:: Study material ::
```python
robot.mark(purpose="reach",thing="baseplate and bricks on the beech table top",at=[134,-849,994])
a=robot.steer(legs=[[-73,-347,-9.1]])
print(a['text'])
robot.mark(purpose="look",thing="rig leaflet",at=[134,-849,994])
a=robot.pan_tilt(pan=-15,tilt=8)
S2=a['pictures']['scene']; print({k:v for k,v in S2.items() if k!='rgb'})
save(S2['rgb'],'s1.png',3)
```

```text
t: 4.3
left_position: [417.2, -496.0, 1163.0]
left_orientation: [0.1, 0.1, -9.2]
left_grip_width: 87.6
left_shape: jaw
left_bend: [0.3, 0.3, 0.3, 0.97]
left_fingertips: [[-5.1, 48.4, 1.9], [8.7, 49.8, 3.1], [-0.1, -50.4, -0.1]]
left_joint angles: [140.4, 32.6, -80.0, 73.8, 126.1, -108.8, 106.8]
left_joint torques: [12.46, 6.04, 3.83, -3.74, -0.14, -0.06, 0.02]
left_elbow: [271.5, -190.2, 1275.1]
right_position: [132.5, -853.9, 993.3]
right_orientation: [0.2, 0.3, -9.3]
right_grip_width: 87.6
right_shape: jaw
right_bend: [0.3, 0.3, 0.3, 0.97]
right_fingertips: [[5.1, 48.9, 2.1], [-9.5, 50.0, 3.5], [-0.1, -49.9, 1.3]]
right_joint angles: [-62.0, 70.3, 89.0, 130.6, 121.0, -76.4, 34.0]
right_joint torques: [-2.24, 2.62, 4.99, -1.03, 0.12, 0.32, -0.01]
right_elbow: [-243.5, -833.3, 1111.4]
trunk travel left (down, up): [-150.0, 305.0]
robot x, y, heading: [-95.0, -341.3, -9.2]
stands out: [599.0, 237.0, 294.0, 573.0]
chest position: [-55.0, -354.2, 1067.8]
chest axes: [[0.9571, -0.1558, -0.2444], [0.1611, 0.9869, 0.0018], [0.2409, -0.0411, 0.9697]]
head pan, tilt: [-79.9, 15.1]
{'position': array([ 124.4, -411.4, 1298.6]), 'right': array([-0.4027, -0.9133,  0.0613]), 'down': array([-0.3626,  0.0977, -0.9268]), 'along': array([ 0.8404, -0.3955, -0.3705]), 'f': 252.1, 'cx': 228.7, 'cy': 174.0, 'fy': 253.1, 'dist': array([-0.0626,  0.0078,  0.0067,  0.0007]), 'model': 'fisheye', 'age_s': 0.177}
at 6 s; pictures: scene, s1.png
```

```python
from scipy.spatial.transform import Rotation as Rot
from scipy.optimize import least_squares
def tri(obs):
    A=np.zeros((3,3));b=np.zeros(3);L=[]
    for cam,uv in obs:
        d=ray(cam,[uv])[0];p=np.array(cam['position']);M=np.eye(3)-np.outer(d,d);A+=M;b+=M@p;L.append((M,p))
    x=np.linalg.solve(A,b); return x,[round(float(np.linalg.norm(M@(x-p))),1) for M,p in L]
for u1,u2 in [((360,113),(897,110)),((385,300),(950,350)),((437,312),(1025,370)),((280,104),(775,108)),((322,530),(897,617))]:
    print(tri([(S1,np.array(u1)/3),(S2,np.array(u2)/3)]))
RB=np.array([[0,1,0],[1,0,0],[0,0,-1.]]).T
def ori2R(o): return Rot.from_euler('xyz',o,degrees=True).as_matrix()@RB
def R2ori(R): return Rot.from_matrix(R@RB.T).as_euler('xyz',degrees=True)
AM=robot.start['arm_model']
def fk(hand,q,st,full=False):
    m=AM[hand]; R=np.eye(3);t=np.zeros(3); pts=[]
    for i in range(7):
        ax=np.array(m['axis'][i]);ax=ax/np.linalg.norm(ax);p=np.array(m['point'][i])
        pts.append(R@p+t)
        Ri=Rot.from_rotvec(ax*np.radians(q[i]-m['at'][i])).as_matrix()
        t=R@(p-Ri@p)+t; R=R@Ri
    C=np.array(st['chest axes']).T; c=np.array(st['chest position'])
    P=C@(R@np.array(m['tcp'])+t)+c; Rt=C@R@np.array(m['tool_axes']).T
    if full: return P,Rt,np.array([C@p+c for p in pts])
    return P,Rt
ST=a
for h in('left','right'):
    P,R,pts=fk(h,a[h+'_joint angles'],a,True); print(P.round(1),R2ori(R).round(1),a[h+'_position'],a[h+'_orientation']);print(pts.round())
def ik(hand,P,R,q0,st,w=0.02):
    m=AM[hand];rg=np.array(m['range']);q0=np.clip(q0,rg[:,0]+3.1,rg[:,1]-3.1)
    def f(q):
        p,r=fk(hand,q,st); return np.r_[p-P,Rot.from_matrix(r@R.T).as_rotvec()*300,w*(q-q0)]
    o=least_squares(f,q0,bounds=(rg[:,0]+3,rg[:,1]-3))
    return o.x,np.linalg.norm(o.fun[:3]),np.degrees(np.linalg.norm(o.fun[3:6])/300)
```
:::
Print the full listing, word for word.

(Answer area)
```python
robot.mark(purpose="reach",thing="baseplate and bricks on the beech table top",at=[134,-849,994])
a=robot.steer(legs=[[-73,-347,-9.1]])
print(a['text'])
robot.mark(purpose="look",thing="rig leaflet",at=[134,-849,994])
a=robot.pan_tilt(pan=-15,tilt=8)
S2=a['pictures']['scene']; print({k:v for k,v in S2.items() if k!='rgb'})
save(S2['rgb'],'s1.png',3)
```

```text
t: 4.3
left_position: [417.2, -496.0, 1163.0]
left_orientation: [0.1, 0.1, -9.2]
left_grip_width: 87.6
left_shape: jaw
left_bend: [0.3, 0.3, 0.3, 0.97]
left_fingertips: [[-5.1, 48.4, 1.9], [8.7, 49.8, 3.1], [-0.1, -50.4, -0.1]]
left_joint angles: [140.4, 32.6, -80.0, 73.8, 126.1, -108.8, 106.8]
left_joint torques: [12.46, 6.04, 3.83, -3.74, -0.14, -0.06, 0.02]
left_elbow: [271.5, -190.2, 1275.1]
right_position: [132.5, -853.9, 993.3]
right_orientation: [0.2, 0.3, -9.3]
right_grip_width: 87.6
right_shape: jaw
right_bend: [0.3, 0.3, 0.3, 0.97]
right_fingertips: [[5.1, 48.9, 2.1], [-9.5, 50.0, 3.5], [-0.1, -49.9, 1.3]]
right_joint angles: [-62.0, 70.3, 89.0, 130.6, 121.0, -76.4, 34.0]
right_joint torques: [-2.24, 2.62, 4.99, -1.03, 0.12, 0.32, -0.01]
right_elbow: [-243.5, -833.3, 1111.4]
trunk travel left (down, up): [-150.0, 305.0]
robot x, y, heading: [-95.0, -341.3, -9.2]
stands out: [599.0, 237.0, 294.0, 573.0]
chest position: [-55.0, -354.2, 1067.8]
chest axes: [[0.9571, -0.1558, -0.2444], [0.1611, 0.9869, 0.0018], [0.2409, -0.0411, 0.9697]]
head pan, tilt: [-79.9, 15.1]
{'position': array([ 124.4, -411.4, 1298.6]), 'right': array([-0.4027, -0.9133,  0.0613]), 'down': array([-0.3626,  0.0977, -0.9268]), 'along': array([ 0.8404, -0.3955, -0.3705]), 'f': 252.1, 'cx': 228.7, 'cy': 174.0, 'fy': 253.1, 'dist': array([-0.0626,  0.0078,  0.0067,  0.0007]), 'model': 'fisheye', 'age_s': 0.177}
at 6 s; pictures: scene, s1.png
```

```python
from scipy.spatial.transform import Rotation as Rot
from scipy.optimize import least_squares
def tri(obs):
    A=np.zeros((3,3));b=np.zeros(3);L=[]
    for cam,uv in obs:
        d=ray(cam,[uv])[0];p=np.array(cam['position']);M=np.eye(3)-np.outer(d,d);A+=M;b+=M@p;L.append((M,p))
    x=np.linalg.solve(A,b); return x,[round(float(np.linalg.norm(M@(x-p))),1) for M,p in L]
for u1,u2 in [((360,113),(897,110)),((385,300),(950,350)),((437,312),(1025,370)),((280,104),(775,108)),((322,530),(897,617))]:
    print(tri([(S1,np.array(u1)/3),(S2,np.array(u2)/3)]))
RB=np.array([[0,1,0],[1,0,0],[0,0,-1.]]).T
def ori2R(o): return Rot.from_euler('xyz',o,degrees=True).as_matrix()@RB
def R2ori(R): return Rot.from_matrix(R@RB.T).as_euler('xyz',degrees=True)
AM=robot.start['arm_model']
def fk(hand,q,st,full=False):
    m=AM[hand]; R=np.eye(3);t=np.zeros(3); pts=[]
    for i in range(7):
        ax=np.array(m['axis'][i]);ax=ax/np.linalg.norm(ax);p=np.array(m['point'][i])
        pts.append(R@p+t)
        Ri=Rot.from_rotvec(ax*np.radians(q[i]-m['at'][i])).as_matrix()
        t=R@(p-Ri@p)+t; R=R@Ri
    C=np.array(st['chest axes']).T; c=np.array(st['chest position'])
    P=C@(R@np.array(m['tcp'])+t)+c; Rt=C@R@np.array(m['tool_axes']).T
    if full: return P,Rt,np.array([C@p+c for p in pts])
    return P,Rt
ST=a
for h in('left','right'):
    P,R,pts=fk(h,a[h+'_joint angles'],a,True); print(P.round(1),R2ori(R).round(1),a[h+'_position'],a[h+'_orientation']);print(pts.round())
def ik(hand,P,R,q0,st,w=0.02):
    m=AM[hand];rg=np.array(m['range']);q0=np.clip(q0,rg[:,0]+3.1,rg[:,1]-3.1)
    def f(q):
        p,r=fk(hand,q,st); return np.r_[p-P,Rot.from_matrix(r@R.T).as_rotvec()*300,w*(q-q0)]
    o=least_squares(f,q0,bounds=(rg[:,0]+3,rg[:,1]-3))
    return o.x,np.linalg.norm(o.fun[:3]),np.degrees(np.linalg.norm(o.fun[3:6])/300)
```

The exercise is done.